The River Rhine in Germany is getting very dry, disrupting supply chains and creating more problems for its struggling economy.
Water in the river has dropped to “exceptionally low” levels in some areas, disrupting transport on the country’s most important inland waterway, German officials told CNN on Friday (12).
The lack of rain in recent months means that cargo ships are now carrying lighter loads, transport costs are rising and economic and energy supply risks are worsening.
Last month, Germany’s Federal Institute of Hydrology warned that water flows at the Kaub meter, located west of Frankfurt, were already at just 45% of average levels for this time of year.

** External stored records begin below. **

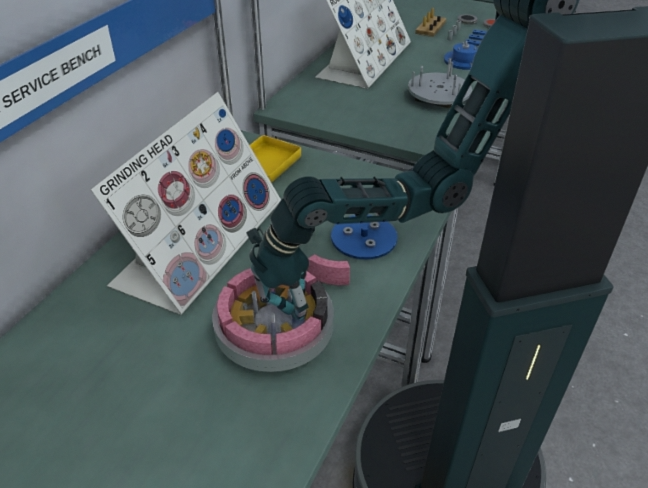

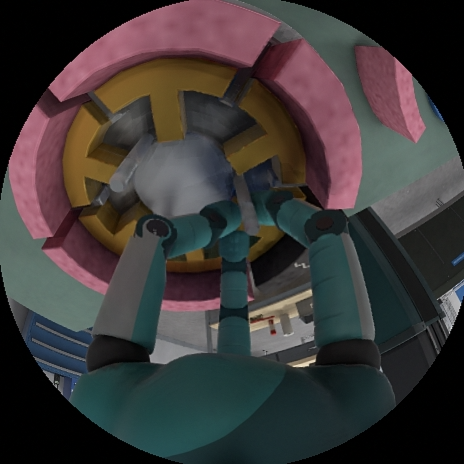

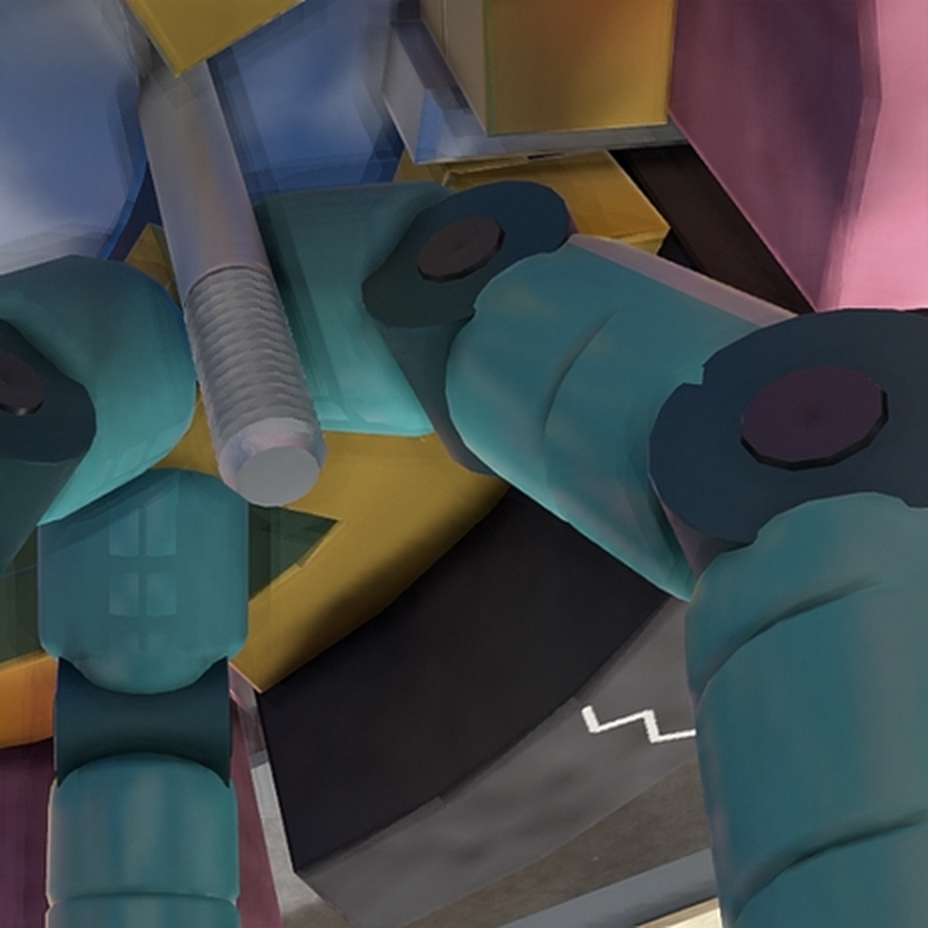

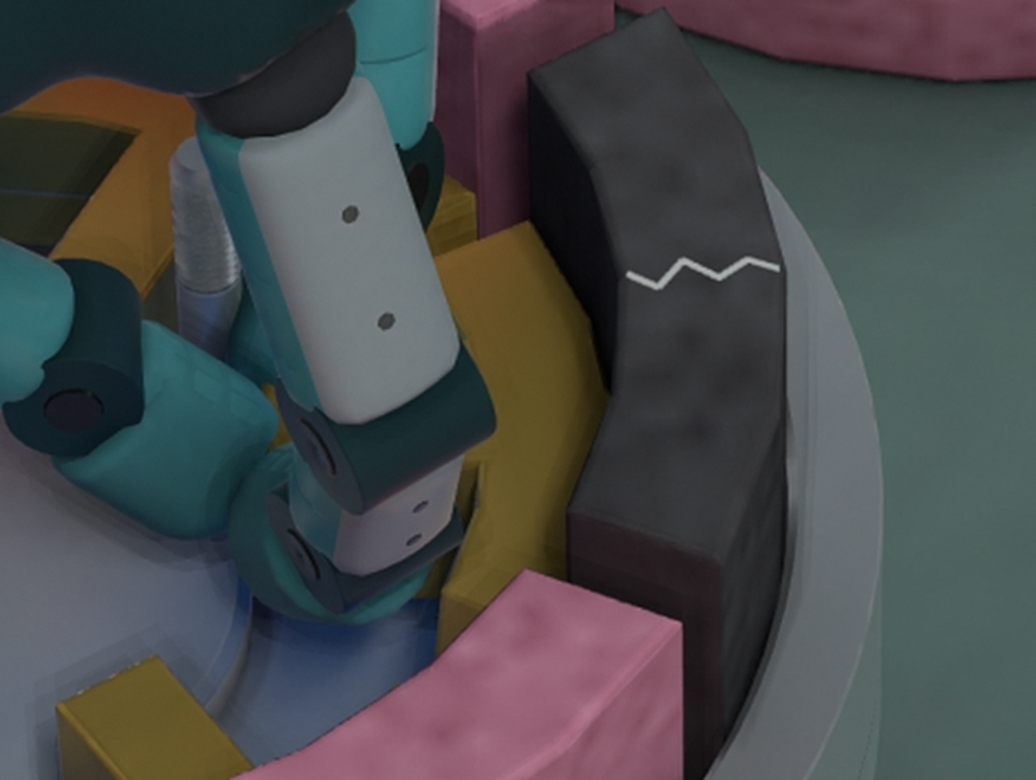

The agency said it created “frequent obstructions” for the ships.
Water levels are now expected to drop further before rising “very slightly” in the coming weeks, the Rhine Shipping and Waterways Authority said on Friday.

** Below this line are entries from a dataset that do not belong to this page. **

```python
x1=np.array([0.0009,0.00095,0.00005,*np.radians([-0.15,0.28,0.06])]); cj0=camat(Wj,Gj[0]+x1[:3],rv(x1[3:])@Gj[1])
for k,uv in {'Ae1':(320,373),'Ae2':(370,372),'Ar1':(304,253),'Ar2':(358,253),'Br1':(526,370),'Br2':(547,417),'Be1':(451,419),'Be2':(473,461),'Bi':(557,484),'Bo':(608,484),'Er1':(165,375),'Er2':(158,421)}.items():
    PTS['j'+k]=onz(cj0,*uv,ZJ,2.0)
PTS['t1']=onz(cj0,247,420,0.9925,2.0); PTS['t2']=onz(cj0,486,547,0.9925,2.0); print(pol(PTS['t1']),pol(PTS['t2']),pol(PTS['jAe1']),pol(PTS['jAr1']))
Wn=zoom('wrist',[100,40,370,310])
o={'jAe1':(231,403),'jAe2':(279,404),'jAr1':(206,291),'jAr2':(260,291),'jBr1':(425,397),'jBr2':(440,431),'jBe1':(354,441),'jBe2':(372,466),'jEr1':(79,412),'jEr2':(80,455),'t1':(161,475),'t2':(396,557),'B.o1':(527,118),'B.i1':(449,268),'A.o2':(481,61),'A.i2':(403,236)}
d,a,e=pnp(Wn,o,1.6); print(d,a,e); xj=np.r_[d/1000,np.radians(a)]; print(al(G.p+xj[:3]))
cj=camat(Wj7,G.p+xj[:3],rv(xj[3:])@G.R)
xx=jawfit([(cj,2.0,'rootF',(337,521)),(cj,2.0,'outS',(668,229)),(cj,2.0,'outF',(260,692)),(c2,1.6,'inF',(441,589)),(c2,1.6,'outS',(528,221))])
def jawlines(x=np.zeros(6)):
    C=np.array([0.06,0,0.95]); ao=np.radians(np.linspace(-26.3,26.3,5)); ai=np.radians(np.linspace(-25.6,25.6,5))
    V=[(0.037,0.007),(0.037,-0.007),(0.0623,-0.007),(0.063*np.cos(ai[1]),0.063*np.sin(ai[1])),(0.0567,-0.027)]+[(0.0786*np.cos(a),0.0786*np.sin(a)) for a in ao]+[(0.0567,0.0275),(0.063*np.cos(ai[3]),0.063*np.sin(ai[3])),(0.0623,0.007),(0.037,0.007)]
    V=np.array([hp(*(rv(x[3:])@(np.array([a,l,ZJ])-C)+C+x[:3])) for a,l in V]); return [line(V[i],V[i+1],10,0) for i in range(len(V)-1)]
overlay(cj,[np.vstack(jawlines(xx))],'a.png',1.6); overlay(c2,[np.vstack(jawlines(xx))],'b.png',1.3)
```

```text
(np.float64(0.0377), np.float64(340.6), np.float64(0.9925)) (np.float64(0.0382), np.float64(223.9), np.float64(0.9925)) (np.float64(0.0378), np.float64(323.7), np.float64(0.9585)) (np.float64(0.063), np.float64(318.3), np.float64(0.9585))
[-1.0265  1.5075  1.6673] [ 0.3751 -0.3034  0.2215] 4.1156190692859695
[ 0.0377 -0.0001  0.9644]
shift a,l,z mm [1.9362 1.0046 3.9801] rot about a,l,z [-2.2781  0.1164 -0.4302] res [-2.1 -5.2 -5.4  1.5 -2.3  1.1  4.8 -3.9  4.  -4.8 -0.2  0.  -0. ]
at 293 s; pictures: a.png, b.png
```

The situation is reminiscent of 2018, when similar problems with the river led to a “fresh transport standstill” and reduced German economic growth by about 0.2%, according to economists at Deutsche Bank.
higher costs
While water levels this year have yet to drop by the same amount, “cargo ships already need to reduce the amount of cargo,” they wrote in a report last week. “That’s why transportation is more expensive.”
For example, on the Kaub gauge, water levels below 75 centimeters (29.5 inches) generally mean that a large container ship “needs to reduce its loading by about 30%,” economists said.

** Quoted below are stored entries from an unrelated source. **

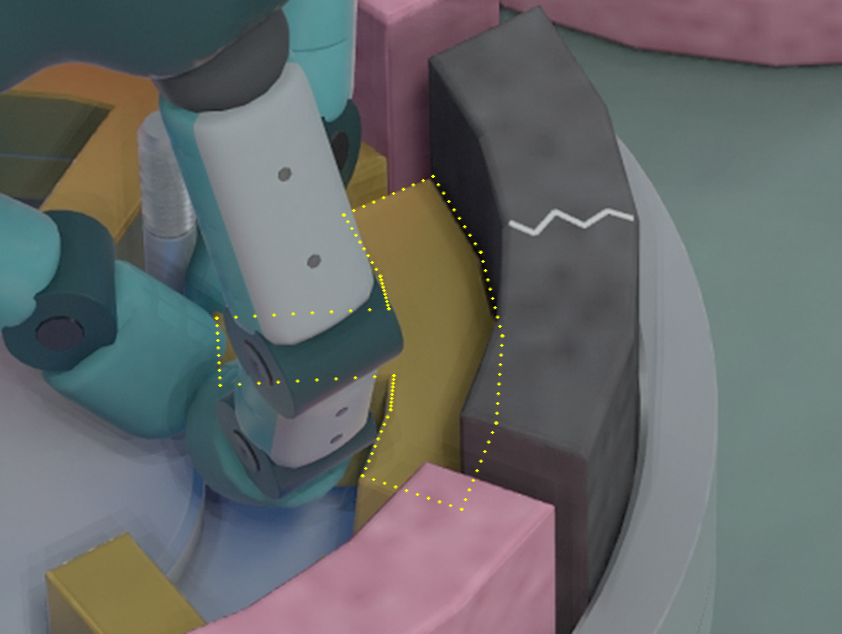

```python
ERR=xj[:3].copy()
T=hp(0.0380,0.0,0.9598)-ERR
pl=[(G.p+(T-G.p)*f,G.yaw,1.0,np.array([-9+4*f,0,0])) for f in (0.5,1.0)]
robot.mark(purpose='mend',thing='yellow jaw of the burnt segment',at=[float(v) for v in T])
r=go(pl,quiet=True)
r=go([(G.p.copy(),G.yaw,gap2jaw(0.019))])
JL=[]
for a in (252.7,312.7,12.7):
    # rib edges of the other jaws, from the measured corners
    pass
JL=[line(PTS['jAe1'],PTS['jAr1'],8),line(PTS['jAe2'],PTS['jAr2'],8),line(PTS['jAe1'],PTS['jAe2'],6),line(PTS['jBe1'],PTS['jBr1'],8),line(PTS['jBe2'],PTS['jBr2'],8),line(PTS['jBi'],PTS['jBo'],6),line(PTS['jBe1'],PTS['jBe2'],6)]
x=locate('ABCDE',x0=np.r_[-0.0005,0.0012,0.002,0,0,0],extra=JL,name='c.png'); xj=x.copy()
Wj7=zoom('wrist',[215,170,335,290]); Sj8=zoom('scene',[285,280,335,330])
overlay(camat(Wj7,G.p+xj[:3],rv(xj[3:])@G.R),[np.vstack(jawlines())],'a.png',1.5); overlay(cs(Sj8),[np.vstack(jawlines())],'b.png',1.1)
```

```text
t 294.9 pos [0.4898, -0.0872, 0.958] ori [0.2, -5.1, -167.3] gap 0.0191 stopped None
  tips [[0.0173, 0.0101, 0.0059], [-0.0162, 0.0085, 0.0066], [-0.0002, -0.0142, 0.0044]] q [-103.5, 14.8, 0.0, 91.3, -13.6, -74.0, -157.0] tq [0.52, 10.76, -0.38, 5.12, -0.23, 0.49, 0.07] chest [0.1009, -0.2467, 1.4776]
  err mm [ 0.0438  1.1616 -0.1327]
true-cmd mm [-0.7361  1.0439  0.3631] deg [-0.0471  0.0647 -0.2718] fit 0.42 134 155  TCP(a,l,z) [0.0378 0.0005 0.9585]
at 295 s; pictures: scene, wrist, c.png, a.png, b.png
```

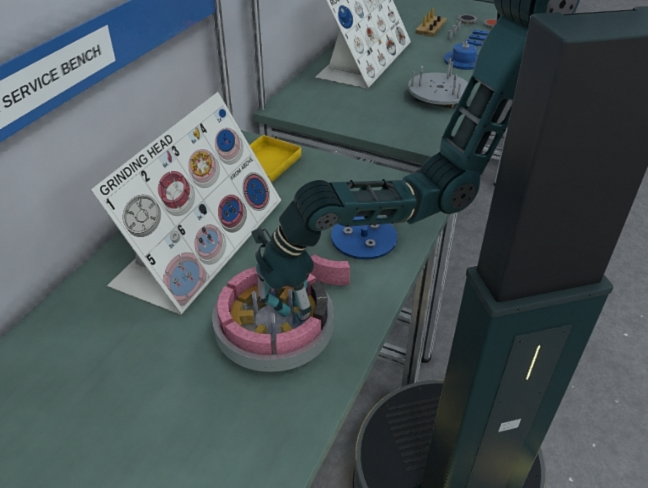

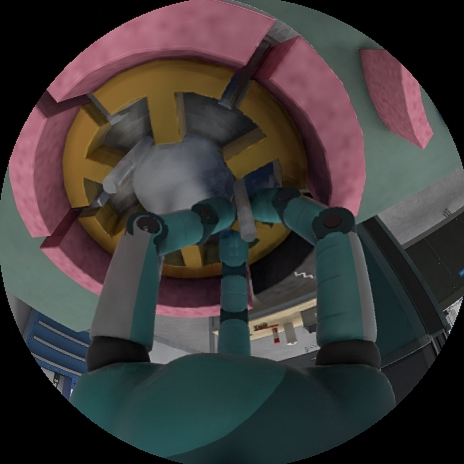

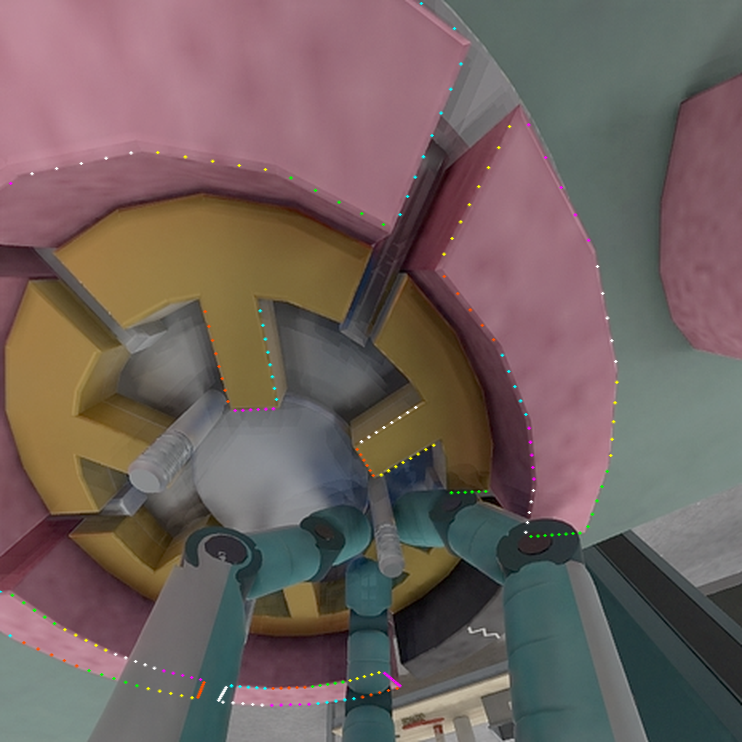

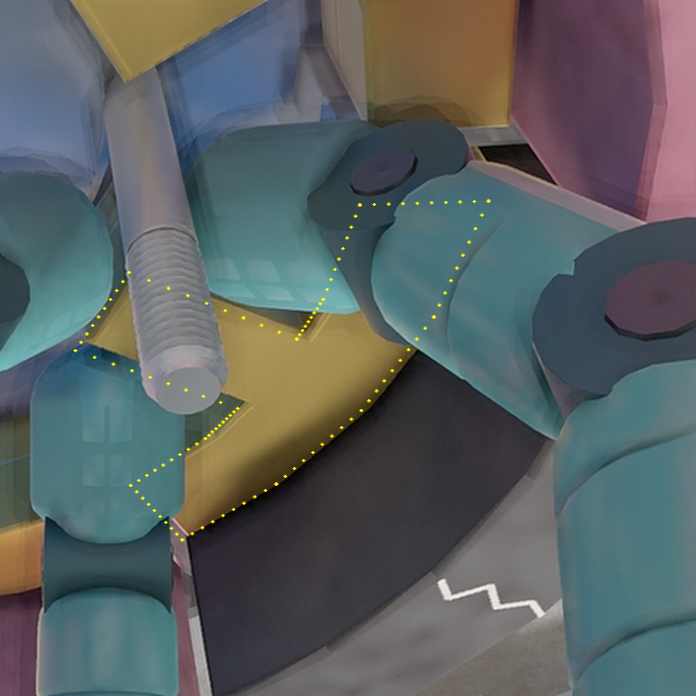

“There is also a higher rate in Germany to pay the load when water levels drop below a certain level,” warned UBS insurance analysts.
The drought could exacerbate an even greater crisis for Europe’s biggest economy, which is already at risk of recession because of an energy crisis, high inflation and supply chain bottlenecks.
Recently, Germany has turned to firing up its coal plants to ensure the country maintains access to electricity as Russia restricts gas supplies.
But “much of the necessary coal is transported from the Dutch ports of Amsterdam, Rotterdam and Antwerp by barges” along the Rhine River, increasing pressure on local capacity, Deutsche Bank economists noted.
According to Henri Patricot, an oil analyst at UBS, the falling water levels of the river “are challenging the shipments of energy products, which is worsening the situation of the supply of commodities in Europe”. The Rhine is also crucial for transporting chemicals and grain.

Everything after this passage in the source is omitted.